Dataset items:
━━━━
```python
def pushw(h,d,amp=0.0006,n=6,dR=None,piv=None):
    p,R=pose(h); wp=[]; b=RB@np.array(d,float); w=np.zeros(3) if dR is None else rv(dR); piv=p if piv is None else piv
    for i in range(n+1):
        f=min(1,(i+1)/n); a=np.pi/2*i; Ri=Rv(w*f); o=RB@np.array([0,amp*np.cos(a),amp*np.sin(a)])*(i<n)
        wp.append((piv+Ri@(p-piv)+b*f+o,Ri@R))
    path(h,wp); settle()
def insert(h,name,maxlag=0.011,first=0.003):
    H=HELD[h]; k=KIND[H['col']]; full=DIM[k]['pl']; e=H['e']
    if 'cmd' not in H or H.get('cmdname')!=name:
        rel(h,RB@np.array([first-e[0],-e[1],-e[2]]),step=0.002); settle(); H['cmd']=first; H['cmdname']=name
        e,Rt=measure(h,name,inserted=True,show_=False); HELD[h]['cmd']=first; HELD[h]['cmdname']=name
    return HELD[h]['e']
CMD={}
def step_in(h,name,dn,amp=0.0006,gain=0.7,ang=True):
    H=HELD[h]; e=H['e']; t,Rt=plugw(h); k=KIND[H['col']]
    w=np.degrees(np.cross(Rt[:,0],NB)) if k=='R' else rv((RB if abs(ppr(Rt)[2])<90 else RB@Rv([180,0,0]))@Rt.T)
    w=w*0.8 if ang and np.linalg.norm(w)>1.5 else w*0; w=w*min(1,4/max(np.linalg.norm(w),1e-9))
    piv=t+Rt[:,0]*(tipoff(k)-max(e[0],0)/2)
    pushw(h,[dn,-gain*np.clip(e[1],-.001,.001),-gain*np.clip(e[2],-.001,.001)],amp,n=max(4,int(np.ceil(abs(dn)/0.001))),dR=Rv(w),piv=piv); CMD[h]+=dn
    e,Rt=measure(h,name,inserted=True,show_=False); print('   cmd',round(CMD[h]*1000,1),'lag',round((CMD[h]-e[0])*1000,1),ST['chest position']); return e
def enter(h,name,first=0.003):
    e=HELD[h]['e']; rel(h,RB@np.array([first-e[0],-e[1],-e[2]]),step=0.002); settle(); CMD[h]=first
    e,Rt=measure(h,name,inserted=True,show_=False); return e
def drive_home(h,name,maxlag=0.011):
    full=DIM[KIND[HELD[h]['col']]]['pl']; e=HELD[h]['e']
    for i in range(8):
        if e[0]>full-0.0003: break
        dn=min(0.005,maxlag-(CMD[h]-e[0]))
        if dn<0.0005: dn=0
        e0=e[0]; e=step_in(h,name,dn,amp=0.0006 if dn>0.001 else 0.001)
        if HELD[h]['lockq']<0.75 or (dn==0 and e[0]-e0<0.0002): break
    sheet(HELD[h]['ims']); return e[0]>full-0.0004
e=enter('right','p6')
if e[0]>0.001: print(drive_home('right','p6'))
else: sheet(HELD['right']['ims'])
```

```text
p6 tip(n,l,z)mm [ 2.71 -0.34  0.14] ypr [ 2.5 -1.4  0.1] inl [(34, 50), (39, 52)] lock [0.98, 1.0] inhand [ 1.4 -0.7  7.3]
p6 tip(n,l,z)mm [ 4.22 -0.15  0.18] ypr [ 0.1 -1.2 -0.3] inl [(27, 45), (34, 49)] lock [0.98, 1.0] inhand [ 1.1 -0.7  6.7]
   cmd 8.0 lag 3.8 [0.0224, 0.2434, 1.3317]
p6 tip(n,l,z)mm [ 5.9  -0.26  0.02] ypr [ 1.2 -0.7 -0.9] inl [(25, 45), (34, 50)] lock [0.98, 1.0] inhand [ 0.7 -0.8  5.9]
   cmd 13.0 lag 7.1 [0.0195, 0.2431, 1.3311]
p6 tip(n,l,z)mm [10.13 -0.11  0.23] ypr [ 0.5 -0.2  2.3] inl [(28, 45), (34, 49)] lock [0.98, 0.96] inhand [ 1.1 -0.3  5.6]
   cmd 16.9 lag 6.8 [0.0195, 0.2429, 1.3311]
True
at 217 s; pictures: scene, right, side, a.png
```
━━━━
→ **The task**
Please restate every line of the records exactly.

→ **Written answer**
```python
def pushw(h,d,amp=0.0006,n=6,dR=None,piv=None):
    p,R=pose(h); wp=[]; b=RB@np.array(d,float); w=np.zeros(3) if dR is None else rv(dR); piv=p if piv is None else piv
    for i in range(n+1):
        f=min(1,(i+1)/n); a=np.pi/2*i; Ri=Rv(w*f); o=RB@np.array([0,amp*np.cos(a),amp*np.sin(a)])*(i<n)
        wp.append((piv+Ri@(p-piv)+b*f+o,Ri@R))
    path(h,wp); settle()
def insert(h,name,maxlag=0.011,first=0.003):
    H=HELD[h]; k=KIND[H['col']]; full=DIM[k]['pl']; e=H['e']
    if 'cmd' not in H or H.get('cmdname')!=name:
        rel(h,RB@np.array([first-e[0],-e[1],-e[2]]),step=0.002); settle(); H['cmd']=first; H['cmdname']=name
        e,Rt=measure(h,name,inserted=True,show_=False); HELD[h]['cmd']=first; HELD[h]['cmdname']=name
    return HELD[h]['e']
CMD={}
def step_in(h,name,dn,amp=0.0006,gain=0.7,ang=True):
    H=HELD[h]; e=H['e']; t,Rt=plugw(h); k=KIND[H['col']]
    w=np.degrees(np.cross(Rt[:,0],NB)) if k=='R' else rv((RB if abs(ppr(Rt)[2])<90 else RB@Rv([180,0,0]))@Rt.T)
    w=w*0.8 if ang and np.linalg.norm(w)>1.5 else w*0; w=w*min(1,4/max(np.linalg.norm(w),1e-9))
    piv=t+Rt[:,0]*(tipoff(k)-max(e[0],0)/2)
    pushw(h,[dn,-gain*np.clip(e[1],-.001,.001),-gain*np.clip(e[2],-.001,.001)],amp,n=max(4,int(np.ceil(abs(dn)/0.001))),dR=Rv(w),piv=piv); CMD[h]+=dn
    e,Rt=measure(h,name,inserted=True,show_=False); print('   cmd',round(CMD[h]*1000,1),'lag',round((CMD[h]-e[0])*1000,1),ST['chest position']); return e
def enter(h,name,first=0.003):
    e=HELD[h]['e']; rel(h,RB@np.array([first-e[0],-e[1],-e[2]]),step=0.002); settle(); CMD[h]=first
    e,Rt=measure(h,name,inserted=True,show_=False); return e
def drive_home(h,name,maxlag=0.011):
    full=DIM[KIND[HELD[h]['col']]]['pl']; e=HELD[h]['e']
    for i in range(8):
        if e[0]>full-0.0003: break
        dn=min(0.005,maxlag-(CMD[h]-e[0]))
        if dn<0.0005: dn=0
        e0=e[0]; e=step_in(h,name,dn,amp=0.0006 if dn>0.001 else 0.001)
        if HELD[h]['lockq']<0.75 or (dn==0 and e[0]-e0<0.0002): break
    sheet(HELD[h]['ims']); return e[0]>full-0.0004
e=enter('right','p6')
if e[0]>0.001: print(drive_home('right','p6'))
else: sheet(HELD['right']['ims'])
```

```text
p6 tip(n,l,z)mm [ 2.71 -0.34  0.14] ypr [ 2.5 -1.4  0.1] inl [(34, 50), (39, 52)] lock [0.98, 1.0] inhand [ 1.4 -0.7  7.3]
p6 tip(n,l,z)mm [ 4.22 -0.15  0.18] ypr [ 0.1 -1.2 -0.3] inl [(27, 45), (34, 49)] lock [0.98, 1.0] inhand [ 1.1 -0.7  6.7]
   cmd 8.0 lag 3.8 [0.0224, 0.2434, 1.3317]
p6 tip(n,l,z)mm [ 5.9  -0.26  0.02] ypr [ 1.2 -0.7 -0.9] inl [(25, 45), (34, 50)] lock [0.98, 1.0] inhand [ 0.7 -0.8  5.9]
   cmd 13.0 lag 7.1 [0.0195, 0.2431, 1.3311]
p6 tip(n,l,z)mm [10.13 -0.11  0.23] ypr [ 0.5 -0.2  2.3] inl [(28, 45), (34, 49)] lock [0.98, 0.96] inhand [ 1.1 -0.3  5.6]
   cmd 16.9 lag 6.8 [0.0195, 0.2429, 1.3311]
True
at 217 s; pictures: scene, right, side, a.png
```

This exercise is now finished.